Ballmer cited recent data center project launches in Dublin, San Antonio, and Quincy, Wash., the last of which is situated next to a hydroelectric plant, enabling its power consumption to have less environmental impact. "We focus on total Co2 output that comes from the power we use in data centers," Ballmer said.

The $500 million facility in Dublin, unveiled in November, will be Microsoft's first major data center outside the U.S. and will be used to host the servers for Microsoft's Windows Live services.

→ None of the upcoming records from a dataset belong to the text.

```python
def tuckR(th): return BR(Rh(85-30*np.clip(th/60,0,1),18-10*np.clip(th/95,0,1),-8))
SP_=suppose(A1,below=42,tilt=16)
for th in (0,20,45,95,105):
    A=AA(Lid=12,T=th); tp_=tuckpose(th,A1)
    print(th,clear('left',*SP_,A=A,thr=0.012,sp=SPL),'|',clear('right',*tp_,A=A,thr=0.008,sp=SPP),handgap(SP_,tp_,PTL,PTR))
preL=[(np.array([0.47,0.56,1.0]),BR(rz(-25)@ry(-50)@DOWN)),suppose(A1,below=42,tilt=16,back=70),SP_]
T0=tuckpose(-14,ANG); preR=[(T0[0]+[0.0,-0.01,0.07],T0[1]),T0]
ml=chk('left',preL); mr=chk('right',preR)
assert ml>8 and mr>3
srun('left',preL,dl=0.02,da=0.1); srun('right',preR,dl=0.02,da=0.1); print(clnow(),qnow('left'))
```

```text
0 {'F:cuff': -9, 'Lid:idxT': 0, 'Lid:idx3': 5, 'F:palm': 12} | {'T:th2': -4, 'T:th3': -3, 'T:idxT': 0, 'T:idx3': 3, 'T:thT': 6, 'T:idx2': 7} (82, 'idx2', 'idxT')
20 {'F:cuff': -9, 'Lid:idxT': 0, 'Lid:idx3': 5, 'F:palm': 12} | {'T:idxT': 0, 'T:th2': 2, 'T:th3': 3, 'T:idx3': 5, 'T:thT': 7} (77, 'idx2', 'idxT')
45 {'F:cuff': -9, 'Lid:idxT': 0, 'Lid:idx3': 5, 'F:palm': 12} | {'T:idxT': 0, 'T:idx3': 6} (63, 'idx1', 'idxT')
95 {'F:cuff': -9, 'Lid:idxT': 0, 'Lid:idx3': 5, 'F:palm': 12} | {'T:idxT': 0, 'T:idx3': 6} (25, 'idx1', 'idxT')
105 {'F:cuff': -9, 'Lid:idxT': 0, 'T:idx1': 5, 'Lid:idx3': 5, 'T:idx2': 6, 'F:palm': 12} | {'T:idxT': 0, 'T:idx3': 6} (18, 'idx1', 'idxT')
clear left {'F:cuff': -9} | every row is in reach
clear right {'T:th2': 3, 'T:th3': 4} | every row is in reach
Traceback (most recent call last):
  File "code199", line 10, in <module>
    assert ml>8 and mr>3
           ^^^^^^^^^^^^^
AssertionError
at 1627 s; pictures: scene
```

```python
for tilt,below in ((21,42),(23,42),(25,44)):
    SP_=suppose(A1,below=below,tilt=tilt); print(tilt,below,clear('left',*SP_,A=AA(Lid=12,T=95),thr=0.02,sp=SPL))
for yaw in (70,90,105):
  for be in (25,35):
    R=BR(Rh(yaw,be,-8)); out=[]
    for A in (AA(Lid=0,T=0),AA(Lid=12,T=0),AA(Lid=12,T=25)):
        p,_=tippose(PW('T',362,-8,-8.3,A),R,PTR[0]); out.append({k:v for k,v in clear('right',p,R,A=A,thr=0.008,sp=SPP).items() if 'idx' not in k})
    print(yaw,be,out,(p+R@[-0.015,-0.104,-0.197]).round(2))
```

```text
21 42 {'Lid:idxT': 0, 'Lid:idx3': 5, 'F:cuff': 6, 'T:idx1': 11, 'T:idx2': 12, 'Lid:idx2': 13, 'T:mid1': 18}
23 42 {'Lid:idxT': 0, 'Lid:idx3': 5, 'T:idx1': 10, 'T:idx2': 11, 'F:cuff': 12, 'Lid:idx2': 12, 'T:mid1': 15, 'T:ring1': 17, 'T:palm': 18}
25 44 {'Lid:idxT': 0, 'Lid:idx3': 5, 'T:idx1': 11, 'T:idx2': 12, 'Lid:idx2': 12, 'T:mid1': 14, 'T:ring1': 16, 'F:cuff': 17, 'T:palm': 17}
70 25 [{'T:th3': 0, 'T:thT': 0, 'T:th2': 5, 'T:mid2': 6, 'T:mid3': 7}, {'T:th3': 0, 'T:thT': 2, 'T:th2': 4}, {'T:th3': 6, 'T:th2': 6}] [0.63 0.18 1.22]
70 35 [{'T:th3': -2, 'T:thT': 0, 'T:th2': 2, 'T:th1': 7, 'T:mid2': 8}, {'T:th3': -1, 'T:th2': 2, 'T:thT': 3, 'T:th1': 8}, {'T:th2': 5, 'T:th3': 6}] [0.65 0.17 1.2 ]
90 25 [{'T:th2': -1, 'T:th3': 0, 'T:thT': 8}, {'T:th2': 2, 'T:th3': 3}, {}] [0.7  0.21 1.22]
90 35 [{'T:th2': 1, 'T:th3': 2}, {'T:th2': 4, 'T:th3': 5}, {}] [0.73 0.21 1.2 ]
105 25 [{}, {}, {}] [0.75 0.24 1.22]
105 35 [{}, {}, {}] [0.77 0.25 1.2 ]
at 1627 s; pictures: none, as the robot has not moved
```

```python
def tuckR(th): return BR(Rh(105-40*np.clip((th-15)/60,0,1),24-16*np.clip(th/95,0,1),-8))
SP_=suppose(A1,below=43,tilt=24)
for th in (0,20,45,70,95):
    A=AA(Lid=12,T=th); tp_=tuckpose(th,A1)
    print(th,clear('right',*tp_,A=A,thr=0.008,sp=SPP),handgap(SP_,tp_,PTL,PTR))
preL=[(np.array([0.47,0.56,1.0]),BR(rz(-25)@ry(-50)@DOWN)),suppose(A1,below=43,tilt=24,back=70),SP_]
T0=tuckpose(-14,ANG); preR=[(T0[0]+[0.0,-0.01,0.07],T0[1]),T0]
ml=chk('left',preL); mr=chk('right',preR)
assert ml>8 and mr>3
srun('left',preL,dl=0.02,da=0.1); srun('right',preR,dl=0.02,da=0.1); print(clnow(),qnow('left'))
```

But Microsoft's green IT initiatives aren't limited to data centers and PCs themselves, said Ballmer, who stressed the importance Microsoft places on finding the right partners to further its goals in this area. "It's important to partner with others who build technology that helps people manage their own use of power," he said.

Microsoft's German partner Yello Strom offers a set of tools and technologies that run on PCs and allow households to manage and minimize their individual power consumption, noted Ballmer. "We've already seen power consumption reduced by up to 10 percent or more in families that have deployed these tools," he said.

Perhaps saving the details for his keynote speech later Monday, Ballmer briefly touched on Microsoft's rollout this week of Search Server 2008, a free download that complements higher end functions of Office Sharepoint Server, and the release of beta versions of hosted Sharepoint and Exchange services.

"We will now have Sharepoint and Exchange in the [cloud] and available to organizations of all sizes," Ballmer said. "Our strategy with all these online services is to let customers take advantage of the power of the cloud, but with control over enterprise needs."